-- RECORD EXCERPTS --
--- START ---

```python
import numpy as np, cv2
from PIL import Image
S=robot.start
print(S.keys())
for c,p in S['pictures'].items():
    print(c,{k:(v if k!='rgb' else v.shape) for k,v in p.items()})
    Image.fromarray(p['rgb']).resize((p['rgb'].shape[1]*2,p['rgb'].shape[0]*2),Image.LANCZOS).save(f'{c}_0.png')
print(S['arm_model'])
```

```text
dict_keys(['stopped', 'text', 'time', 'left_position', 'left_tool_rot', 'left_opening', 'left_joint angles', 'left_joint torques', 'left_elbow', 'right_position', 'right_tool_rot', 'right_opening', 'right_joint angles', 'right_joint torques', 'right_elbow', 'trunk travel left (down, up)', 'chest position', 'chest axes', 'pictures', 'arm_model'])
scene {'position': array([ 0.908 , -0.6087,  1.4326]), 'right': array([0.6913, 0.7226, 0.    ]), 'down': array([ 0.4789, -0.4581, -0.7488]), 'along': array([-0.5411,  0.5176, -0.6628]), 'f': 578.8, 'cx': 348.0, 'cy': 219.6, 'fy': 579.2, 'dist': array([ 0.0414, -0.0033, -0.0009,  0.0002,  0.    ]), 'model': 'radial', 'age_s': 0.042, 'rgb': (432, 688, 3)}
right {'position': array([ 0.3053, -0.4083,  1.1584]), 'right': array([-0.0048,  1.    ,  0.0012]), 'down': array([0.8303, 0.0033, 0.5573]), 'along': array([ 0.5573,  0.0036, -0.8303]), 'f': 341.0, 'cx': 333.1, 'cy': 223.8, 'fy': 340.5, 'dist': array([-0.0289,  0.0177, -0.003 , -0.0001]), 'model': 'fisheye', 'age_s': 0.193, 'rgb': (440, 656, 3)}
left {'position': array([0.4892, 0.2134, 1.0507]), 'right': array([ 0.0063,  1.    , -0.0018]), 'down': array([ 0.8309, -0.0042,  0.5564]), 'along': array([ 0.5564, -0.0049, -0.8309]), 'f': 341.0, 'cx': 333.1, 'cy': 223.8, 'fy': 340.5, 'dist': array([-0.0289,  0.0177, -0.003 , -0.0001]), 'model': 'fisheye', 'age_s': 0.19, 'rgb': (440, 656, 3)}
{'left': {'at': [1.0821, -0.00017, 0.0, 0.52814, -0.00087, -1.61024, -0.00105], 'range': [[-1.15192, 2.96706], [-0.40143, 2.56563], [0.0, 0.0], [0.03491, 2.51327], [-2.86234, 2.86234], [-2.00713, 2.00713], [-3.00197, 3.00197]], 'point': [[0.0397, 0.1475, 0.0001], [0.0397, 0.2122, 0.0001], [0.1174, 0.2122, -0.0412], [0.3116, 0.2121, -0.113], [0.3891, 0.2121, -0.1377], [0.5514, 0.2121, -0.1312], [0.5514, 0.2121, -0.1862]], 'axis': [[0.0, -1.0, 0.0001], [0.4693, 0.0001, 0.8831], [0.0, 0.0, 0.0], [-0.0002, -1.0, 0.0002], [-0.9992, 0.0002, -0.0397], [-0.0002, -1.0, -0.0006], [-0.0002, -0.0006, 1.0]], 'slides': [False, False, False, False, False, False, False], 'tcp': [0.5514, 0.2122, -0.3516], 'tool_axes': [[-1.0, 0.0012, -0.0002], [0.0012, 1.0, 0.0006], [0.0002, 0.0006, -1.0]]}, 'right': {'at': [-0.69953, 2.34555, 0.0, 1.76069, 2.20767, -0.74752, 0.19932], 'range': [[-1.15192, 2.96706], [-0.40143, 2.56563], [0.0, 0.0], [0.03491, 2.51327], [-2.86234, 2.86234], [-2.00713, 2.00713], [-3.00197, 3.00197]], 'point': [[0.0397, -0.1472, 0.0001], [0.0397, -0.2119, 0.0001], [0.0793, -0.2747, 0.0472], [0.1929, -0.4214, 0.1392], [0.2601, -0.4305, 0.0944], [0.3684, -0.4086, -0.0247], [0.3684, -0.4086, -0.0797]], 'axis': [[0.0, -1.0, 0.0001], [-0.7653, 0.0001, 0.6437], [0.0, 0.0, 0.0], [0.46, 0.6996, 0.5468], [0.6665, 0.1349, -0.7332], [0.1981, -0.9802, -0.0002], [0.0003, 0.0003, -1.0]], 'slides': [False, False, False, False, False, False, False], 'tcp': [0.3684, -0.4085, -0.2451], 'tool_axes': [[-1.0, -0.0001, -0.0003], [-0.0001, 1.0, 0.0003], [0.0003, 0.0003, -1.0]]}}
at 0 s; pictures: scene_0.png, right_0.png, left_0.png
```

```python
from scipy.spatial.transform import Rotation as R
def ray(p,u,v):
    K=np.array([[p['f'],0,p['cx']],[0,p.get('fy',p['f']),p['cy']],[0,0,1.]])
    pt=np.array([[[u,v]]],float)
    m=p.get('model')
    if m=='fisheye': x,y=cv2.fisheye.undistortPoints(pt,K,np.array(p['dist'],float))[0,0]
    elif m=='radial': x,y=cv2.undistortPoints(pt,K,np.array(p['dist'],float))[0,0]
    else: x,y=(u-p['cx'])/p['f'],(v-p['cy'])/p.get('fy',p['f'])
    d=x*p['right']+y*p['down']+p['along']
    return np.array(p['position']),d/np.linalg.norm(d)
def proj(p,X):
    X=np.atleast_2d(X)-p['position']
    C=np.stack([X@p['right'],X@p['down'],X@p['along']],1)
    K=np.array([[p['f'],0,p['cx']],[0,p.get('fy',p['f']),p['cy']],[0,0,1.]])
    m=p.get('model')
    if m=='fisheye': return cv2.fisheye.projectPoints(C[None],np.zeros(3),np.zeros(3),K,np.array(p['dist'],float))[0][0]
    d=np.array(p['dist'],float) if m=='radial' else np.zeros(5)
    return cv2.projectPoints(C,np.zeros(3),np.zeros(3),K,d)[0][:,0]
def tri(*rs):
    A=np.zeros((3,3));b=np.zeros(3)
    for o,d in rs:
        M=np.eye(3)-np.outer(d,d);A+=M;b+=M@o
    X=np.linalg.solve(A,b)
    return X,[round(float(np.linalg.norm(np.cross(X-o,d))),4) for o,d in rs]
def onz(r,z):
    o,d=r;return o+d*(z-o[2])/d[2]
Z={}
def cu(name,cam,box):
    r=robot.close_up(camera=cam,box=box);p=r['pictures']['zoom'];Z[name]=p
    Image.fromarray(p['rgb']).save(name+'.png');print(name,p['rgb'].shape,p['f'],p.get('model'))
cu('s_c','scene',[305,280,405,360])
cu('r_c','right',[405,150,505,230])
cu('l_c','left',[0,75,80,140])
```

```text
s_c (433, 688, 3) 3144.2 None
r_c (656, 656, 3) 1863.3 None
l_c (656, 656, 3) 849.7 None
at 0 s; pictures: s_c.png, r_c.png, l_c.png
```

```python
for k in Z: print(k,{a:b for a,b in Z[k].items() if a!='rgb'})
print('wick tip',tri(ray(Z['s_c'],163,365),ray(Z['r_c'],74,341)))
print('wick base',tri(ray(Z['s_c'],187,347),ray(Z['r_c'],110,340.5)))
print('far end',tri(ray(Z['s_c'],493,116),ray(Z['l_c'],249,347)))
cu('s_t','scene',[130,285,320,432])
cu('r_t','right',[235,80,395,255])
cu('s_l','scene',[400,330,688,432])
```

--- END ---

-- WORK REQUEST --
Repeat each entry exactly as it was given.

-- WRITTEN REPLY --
```python
import numpy as np, cv2
from PIL import Image
S=robot.start
print(S.keys())
for c,p in S['pictures'].items():
    print(c,{k:(v if k!='rgb' else v.shape) for k,v in p.items()})
    Image.fromarray(p['rgb']).resize((p['rgb'].shape[1]*2,p['rgb'].shape[0]*2),Image.LANCZOS).save(f'{c}_0.png')
print(S['arm_model'])
```

```text
dict_keys(['stopped', 'text', 'time', 'left_position', 'left_tool_rot', 'left_opening', 'left_joint angles', 'left_joint torques', 'left_elbow', 'right_position', 'right_tool_rot', 'right_opening', 'right_joint angles', 'right_joint torques', 'right_elbow', 'trunk travel left (down, up)', 'chest position', 'chest axes', 'pictures', 'arm_model'])
scene {'position': array([ 0.908 , -0.6087,  1.4326]), 'right': array([0.6913, 0.7226, 0.    ]), 'down': array([ 0.4789, -0.4581, -0.7488]), 'along': array([-0.5411,  0.5176, -0.6628]), 'f': 578.8, 'cx': 348.0, 'cy': 219.6, 'fy': 579.2, 'dist': array([ 0.0414, -0.0033, -0.0009,  0.0002,  0.    ]), 'model': 'radial', 'age_s': 0.042, 'rgb': (432, 688, 3)}
right {'position': array([ 0.3053, -0.4083,  1.1584]), 'right': array([-0.0048,  1.    ,  0.0012]), 'down': array([0.8303, 0.0033, 0.5573]), 'along': array([ 0.5573,  0.0036, -0.8303]), 'f': 341.0, 'cx': 333.1, 'cy': 223.8, 'fy': 340.5, 'dist': array([-0.0289,  0.0177, -0.003 , -0.0001]), 'model': 'fisheye', 'age_s': 0.193, 'rgb': (440, 656, 3)}
left {'position': array([0.4892, 0.2134, 1.0507]), 'right': array([ 0.0063,  1.    , -0.0018]), 'down': array([ 0.8309, -0.0042,  0.5564]), 'along': array([ 0.5564, -0.0049, -0.8309]), 'f': 341.0, 'cx': 333.1, 'cy': 223.8, 'fy': 340.5, 'dist': array([-0.0289,  0.0177, -0.003 , -0.0001]), 'model': 'fisheye', 'age_s': 0.19, 'rgb': (440, 656, 3)}
{'left': {'at': [1.0821, -0.00017, 0.0, 0.52814, -0.00087, -1.61024, -0.00105], 'range': [[-1.15192, 2.96706], [-0.40143, 2.56563], [0.0, 0.0], [0.03491, 2.51327], [-2.86234, 2.86234], [-2.00713, 2.00713], [-3.00197, 3.00197]], 'point': [[0.0397, 0.1475, 0.0001], [0.0397, 0.2122, 0.0001], [0.1174, 0.2122, -0.0412], [0.3116, 0.2121, -0.113], [0.3891, 0.2121, -0.1377], [0.5514, 0.2121, -0.1312], [0.5514, 0.2121, -0.1862]], 'axis': [[0.0, -1.0, 0.0001], [0.4693, 0.0001, 0.8831], [0.0, 0.0, 0.0], [-0.0002, -1.0, 0.0002], [-0.9992, 0.0002, -0.0397], [-0.0002, -1.0, -0.0006], [-0.0002, -0.0006, 1.0]], 'slides': [False, False, False, False, False, False, False], 'tcp': [0.5514, 0.2122, -0.3516], 'tool_axes': [[-1.0, 0.0012, -0.0002], [0.0012, 1.0, 0.0006], [0.0002, 0.0006, -1.0]]}, 'right': {'at': [-0.69953, 2.34555, 0.0, 1.76069, 2.20767, -0.74752, 0.19932], 'range': [[-1.15192, 2.96706], [-0.40143, 2.56563], [0.0, 0.0], [0.03491, 2.51327], [-2.86234, 2.86234], [-2.00713, 2.00713], [-3.00197, 3.00197]], 'point': [[0.0397, -0.1472, 0.0001], [0.0397, -0.2119, 0.0001], [0.0793, -0.2747, 0.0472], [0.1929, -0.4214, 0.1392], [0.2601, -0.4305, 0.0944], [0.3684, -0.4086, -0.0247], [0.3684, -0.4086, -0.0797]], 'axis': [[0.0, -1.0, 0.0001], [-0.7653, 0.0001, 0.6437], [0.0, 0.0, 0.0], [0.46, 0.6996, 0.5468], [0.6665, 0.1349, -0.7332], [0.1981, -0.9802, -0.0002], [0.0003, 0.0003, -1.0]], 'slides': [False, False, False, False, False, False, False], 'tcp': [0.3684, -0.4085, -0.2451], 'tool_axes': [[-1.0, -0.0001, -0.0003], [-0.0001, 1.0, 0.0003], [0.0003, 0.0003, -1.0]]}}
at 0 s; pictures: scene_0.png, right_0.png, left_0.png
```

```python
from scipy.spatial.transform import Rotation as R
def ray(p,u,v):
    K=np.array([[p['f'],0,p['cx']],[0,p.get('fy',p['f']),p['cy']],[0,0,1.]])
    pt=np.array([[[u,v]]],float)
    m=p.get('model')
    if m=='fisheye': x,y=cv2.fisheye.undistortPoints(pt,K,np.array(p['dist'],float))[0,0]
    elif m=='radial': x,y=cv2.undistortPoints(pt,K,np.array(p['dist'],float))[0,0]
    else: x,y=(u-p['cx'])/p['f'],(v-p['cy'])/p.get('fy',p['f'])
    d=x*p['right']+y*p['down']+p['along']
    return np.array(p['position']),d/np.linalg.norm(d)
def proj(p,X):
    X=np.atleast_2d(X)-p['position']
    C=np.stack([X@p['right'],X@p['down'],X@p['along']],1)
    K=np.array([[p['f'],0,p['cx']],[0,p.get('fy',p['f']),p['cy']],[0,0,1.]])
    m=p.get('model')
    if m=='fisheye': return cv2.fisheye.projectPoints(C[None],np.zeros(3),np.zeros(3),K,np.array(p['dist'],float))[0][0]
    d=np.array(p['dist'],float) if m=='radial' else np.zeros(5)
    return cv2.projectPoints(C,np.zeros(3),np.zeros(3),K,d)[0][:,0]
def tri(*rs):
    A=np.zeros((3,3));b=np.zeros(3)
    for o,d in rs:
        M=np.eye(3)-np.outer(d,d);A+=M;b+=M@o
    X=np.linalg.solve(A,b)
    return X,[round(float(np.linalg.norm(np.cross(X-o,d))),4) for o,d in rs]
def onz(r,z):
    o,d=r;return o+d*(z-o[2])/d[2]
Z={}
def cu(name,cam,box):
    r=robot.close_up(camera=cam,box=box);p=r['pictures']['zoom'];Z[name]=p
    Image.fromarray(p['rgb']).save(name+'.png');print(name,p['rgb'].shape,p['f'],p.get('model'))
cu('s_c','scene',[305,280,405,360])
cu('r_c','right',[405,150,505,230])
cu('l_c','left',[0,75,80,140])
```

```text
s_c (433, 688, 3) 3144.2 None
r_c (656, 656, 3) 1863.3 None
l_c (656, 656, 3) 849.7 None
at 0 s; pictures: s_c.png, r_c.png, l_c.png
```

```python
for k in Z: print(k,{a:b for a,b in Z[k].items() if a!='rgb'})
print('wick tip',tri(ray(Z['s_c'],163,365),ray(Z['r_c'],74,341)))
print('wick base',tri(ray(Z['s_c'],187,347),ray(Z['r_c'],110,340.5)))
print('far end',tri(ray(Z['s_c'],493,116),ray(Z['l_c'],249,347)))
cu('s_t','scene',[130,285,320,432])
cu('r_t','right',[235,80,395,255])
cu('s_l','scene',[400,330,688,432])
```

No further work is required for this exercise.